Living With Dialysis

One in three American Adults are at risk for developing chronic Kidney Disease.
26 million American have kidney disease and most do not know it
High blood pressure and diabetes are the top 2 leading causes of kidney disease
Anyone at risk should have simple urine and blood tests done
Kidney disease is the 9th leading cause of death in the United States
Men with the disease are more likely to progress to failure than women
Black Americans are 3 times more likely to experience kidney failure than white.
Once kidneys fail it is over, dialysis or transplant are the only treatment
Everyday 13 people die in the United States waiting for a new kidney
What is Dialysis ?

Dialysis is a system that works as an artificial kidney for those whose kidneys are no longer functioning.

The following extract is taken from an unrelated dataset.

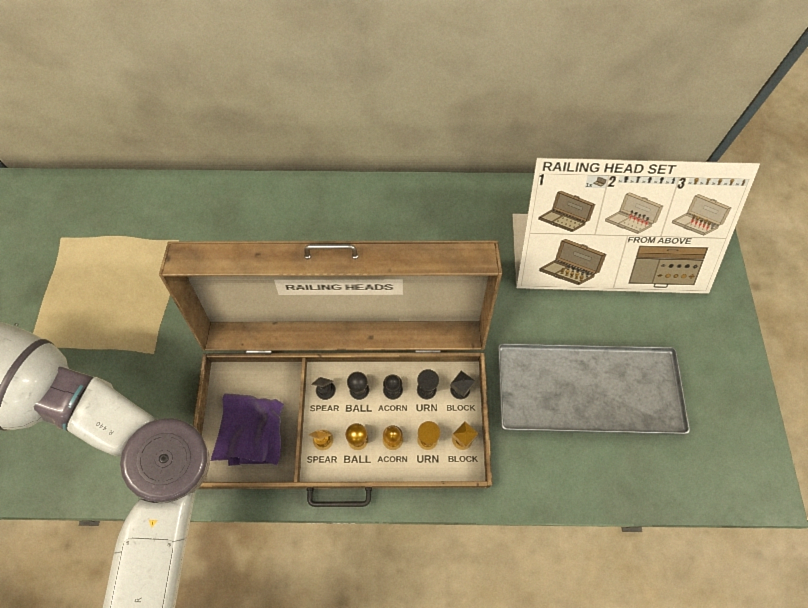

There are 2 types of dialysis hemodialysis and peritoneal dialysis. Most patients receive hemodialysis treatment. This includes their blood being circulated outside of their body and cleaned through a machine, then returned to the patient. Most patients receive a fistula which is inserted by a small surgery either in the leg or arm. If no vessels are suitable for the fistula then a small tube called a vascular graft to a joint or artery and vein under the skin is done.

Blood drains into the dialysis machine to be cleaned.

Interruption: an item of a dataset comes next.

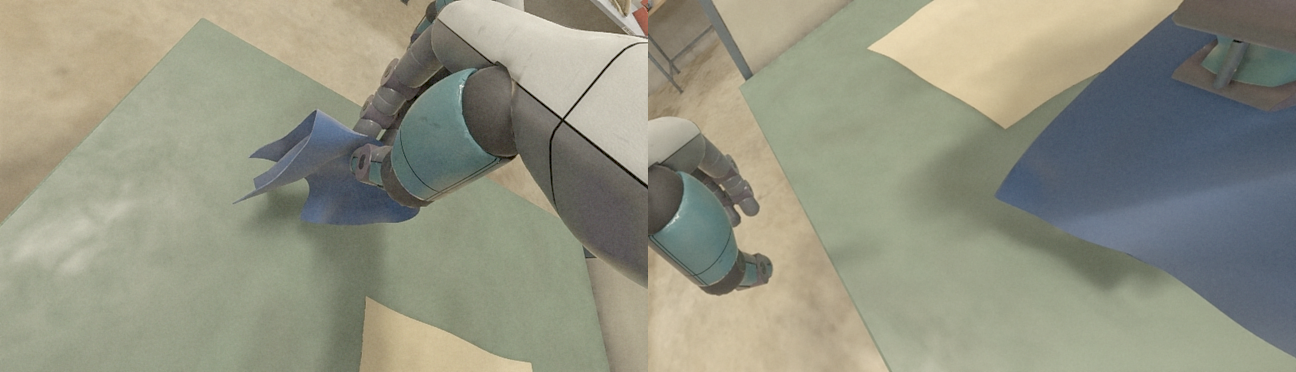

A small amount of patients can do peritoneal dialysis which uses the patient’s own peritoneal membrane as a filter and does not require constant transport to a dialysis center for the patient. Once the system is set up the patient is just monitored. This is also referred to as Continuous Ambulatory Peritoneal Dialysis (CAPD). The main benefit to this type of dialysis is freedom but some patients get infections and must change to the hemodialysis. This process is likely not as affective on large people due to the treatment involving the stomach.